Les commentaires de Jouahri sur le rapport de l’OCDE
Rendement des investissements, dépenses publiques, éducation, chômage et financement de l’économie, le gouverneur de la Banque centrale a commenté, à sa façon, les principaux points abordés par le rapport de l’OCDE.
"Quand on parle de croissance, il ne faut pas oublier le rendement des investissements". C’est pour Abdelatif Jouahri l’un des points les plus handicapants pour l’économie marocaine. Le gouverneur de la Banque centrale a pris la parole, lors de la présentation du rapport réalisé par l’OCDE "l’examen multidimensionnel du Maroc", et il a été très didactique.
Il a commenté, comme à son habitude et sans langue de bois, les principales conclusions publiées par le rapport et a fini par fournir quelques conseils pour l’avenir.
Le point qui dérange le plus Jouahri, c’est que le pays fait partie des nations qui investissent le plus dans le monde. "Nous faisons un effort invraisemblable en matière d’investissement par rapport aux autres pays de la planète, mais ça ne se répercute pas au niveau de la croissance", a avancé le gouverneur de la BAM.
Selon lui, la part du PIB qui est destinée à l’investissement au Maroc est bien plus importante que celle dépensée par des grands pays asiatiques. "Il faut que nous cherchions ensemble une explication pour que cet effort se traduise au niveau de la croissance", conseille Abdelatif Jouahri.
Ce n’est pas tout. Pour le patron du secteur bancaire, il faut pousser la réflexion plus loin et opter pour une approche globale. L’efficience des dépenses publiques doit être diagnostiquée. "L’exemple typique de l’inefficience de la dépense publique est à voir au niveau du secteur de l’éducation", poursuit Jouahri.
D’ailleurs, la relation entre l’éducation, le chômage et la croissance est indissociable. "L’un des premiers déficits pour le Maroc, c’est l’emploi et il me semble qu’attaquer ce problème, revient à attaquer celui de l’éducatif et de la formation", analyse le gouverneur de la Banque centrale. Avant d’ajouter que "pour lutter contre le chômage, il faut de la croissance".
Pour aborder cette question sociale, le gouverneur de la Banque centrale a fait un petit retour en arrière rempli d’enseignements. Il a rappelé que le Maroc a perdu entre 1999 et 2016, plus de 8 points de base sur le taux d’activité qui avoisine les 48% actuellement.
Autrement dit, nous avons au Maroc plus de la moitié des ressources humaines qui ne participent pas à la croissance du pays. "Si nous étions restés au même taux qu’en 1999, on aurait 2 millions d’actifs supplémentaires actuellement. Il me paraît utile de trouver des explications à ce recul", regrette Jouahri.
Une fois arrivé à son sujet de prédilection, Abdellatif Jouahri a démonté une partie des remarques de l’équipe de l’OCDE qui a élaboré le rapport. L’on apprend dans le diagnostic livré par l’OCDE que le segment des TPME souffre d’un accès difficile au financement. "C’est le même constat que font toutes les organisations internationales qui rédigent un document sur le Maroc, mais sans aucune étude approfondie", déplore le gouverneur de BAM.

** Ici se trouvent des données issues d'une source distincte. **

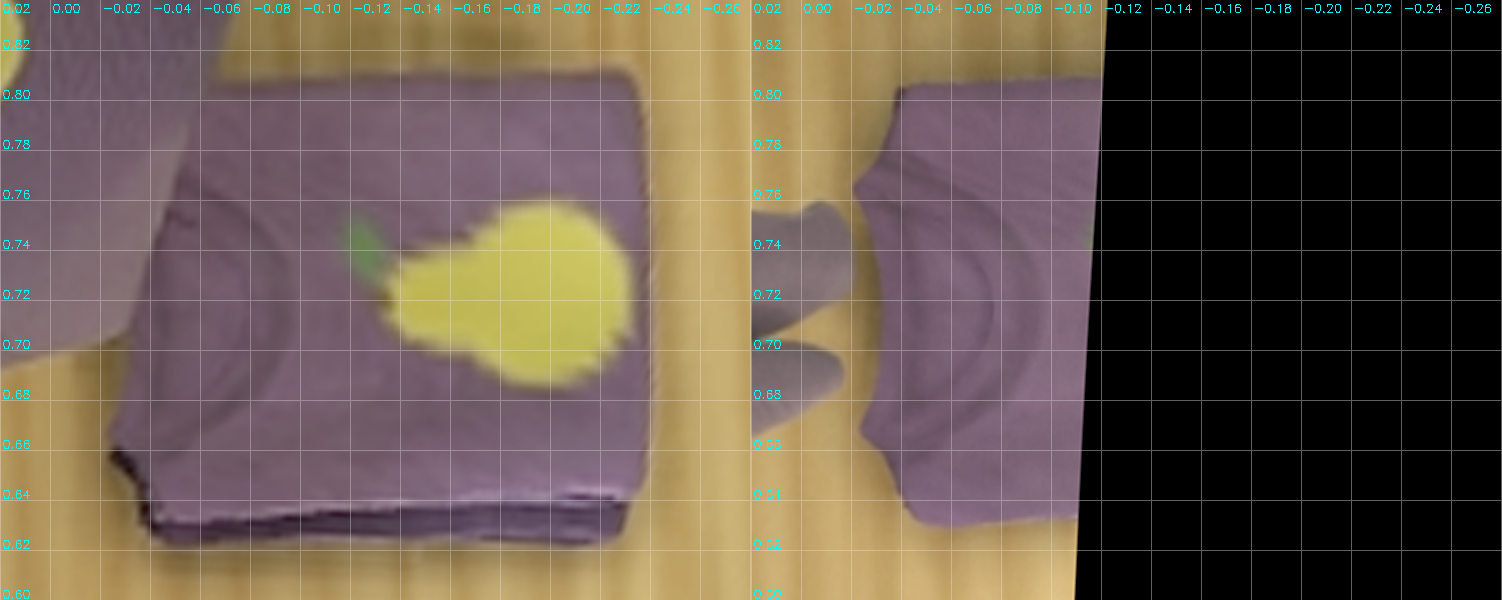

Pour lui, quand une entité telle que l’OCDE s’attaque à ce sujet, le mieux c’est de nommer la problématique et dire à quel niveau elle se situe. Ils devraient, selon Jouahri, pouvoir dire si c’est un problème lié à la demande, à l’offre, à une conjoncture spéciale ou encore à la qualité du tissu économique. Pis encore, ce que les différents rapports ne disent pas, c’est que c’est une problématique permanente et qui touche tous les pays du monde, même le Japon ou les USA. "D’ailleurs, selon un rapport de la Banque mondiale, le Maroc arrive en tête des pays qui accordent le plus de crédit à la PME", lance le wali de la BAM.
Avant de conclure, Abdellatif Jouahri a continué sur sa lancée et s’est permis de donner quelques conseils aux équipes de l’OCDE. Pour lui, quand une organisation internationale propose ou conseille des réformes, il faut respecter quelques points importants.
"La priorisation des chantiers est un point essentiel, ensuite il faut placer ces réformes dans un cadre macroéconomique et veiller au respect de ses équilibres car nous sommes suivis par un organisme international et des agences de notation", conclut Abdelatif Jouahri.
Les stratégies doivent être flexibles, adaptables et permettre la cohérence des choix. A côté de cela, l’état doit penser à la rationalisation et l’optimisation des dépenses.